The encoding method of the GST-LD-8303 module is electronic encoding. After one encoding address is assigned, another encoding address is automatically generated as: assigned address +1. This encoding method is simple and fast. During on-site encoding, the GST-BMQ-2 electronic encoder produced by Gulf Company is used.
Main technical indicators
(1) Working voltage
Bus voltage: 24V bus
Power supply voltage: DC24V
(2) Monitoring current:
The bus current is ≤1mA
The power supply current is ≤6mA
(3) Operating current: Bus current ≤4mA
The power supply current is ≤35mA
(4) Wire system: It is connected to the controller via a non-polar signal two-bus and to the DC24V power supply via a non-polar power supply two-bus
(5) Output capacity: DC24V/1A (The sum of the maximum capacities of the two output groups is DC24V/1A)
(6) Output control mode: Pulse, level (relay normally open/normally closed passive contact output, relay engagement time is 10 seconds when pulse starts)

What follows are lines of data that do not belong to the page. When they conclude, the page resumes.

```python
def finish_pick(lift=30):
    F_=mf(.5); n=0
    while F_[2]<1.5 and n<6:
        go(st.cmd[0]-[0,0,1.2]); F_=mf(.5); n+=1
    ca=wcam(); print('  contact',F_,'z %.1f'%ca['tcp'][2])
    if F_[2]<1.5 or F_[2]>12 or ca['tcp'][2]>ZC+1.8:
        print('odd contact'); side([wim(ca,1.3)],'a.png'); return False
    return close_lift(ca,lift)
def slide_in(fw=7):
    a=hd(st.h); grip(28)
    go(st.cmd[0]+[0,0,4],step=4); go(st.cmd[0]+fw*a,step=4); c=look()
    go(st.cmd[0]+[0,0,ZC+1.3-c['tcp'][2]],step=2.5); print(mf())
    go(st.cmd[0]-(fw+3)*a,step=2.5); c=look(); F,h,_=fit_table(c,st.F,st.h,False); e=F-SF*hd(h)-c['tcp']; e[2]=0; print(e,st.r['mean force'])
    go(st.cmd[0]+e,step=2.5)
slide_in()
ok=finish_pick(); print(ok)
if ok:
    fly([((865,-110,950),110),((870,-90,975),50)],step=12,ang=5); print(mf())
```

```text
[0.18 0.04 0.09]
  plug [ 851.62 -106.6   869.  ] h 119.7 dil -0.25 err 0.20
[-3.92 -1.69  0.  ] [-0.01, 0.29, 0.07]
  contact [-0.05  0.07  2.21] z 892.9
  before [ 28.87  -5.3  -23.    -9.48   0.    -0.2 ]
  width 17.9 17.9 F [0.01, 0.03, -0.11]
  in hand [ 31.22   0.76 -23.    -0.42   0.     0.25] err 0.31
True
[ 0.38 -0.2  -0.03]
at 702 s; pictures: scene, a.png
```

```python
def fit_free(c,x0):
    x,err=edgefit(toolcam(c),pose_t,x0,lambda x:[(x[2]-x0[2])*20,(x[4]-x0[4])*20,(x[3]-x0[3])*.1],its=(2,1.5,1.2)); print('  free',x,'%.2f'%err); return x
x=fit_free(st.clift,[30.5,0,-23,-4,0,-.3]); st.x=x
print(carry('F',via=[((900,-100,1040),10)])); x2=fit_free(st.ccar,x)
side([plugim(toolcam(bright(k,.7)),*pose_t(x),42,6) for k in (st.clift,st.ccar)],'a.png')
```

(7) Factory Settings: Two normally open inspection lines
(8) Usage environment:
Temperature: -10℃ to +55℃
Relative humidity ≤95%, no condensation
(9) Enclosure protection grade: IP30
(10) Dimensions:
110mm×86mm×43mm (with bottom shell)

Wiring method

If the module input terminal is set to the “normally open test line” state input, a 4.7kΩ terminal resistor must be connected in parallel at the end of the module input line (far from the module end). If the input terminal of the module is set to the “normally closed test line” state, a 4.7kΩ terminal resistor must be connected in series at the end of the input line of the module (far from the module end). When the module is an active output, a 4.7kΩ terminal resistor should be connected in parallel at the active output terminal, and an IN4007 diode should be connected in series.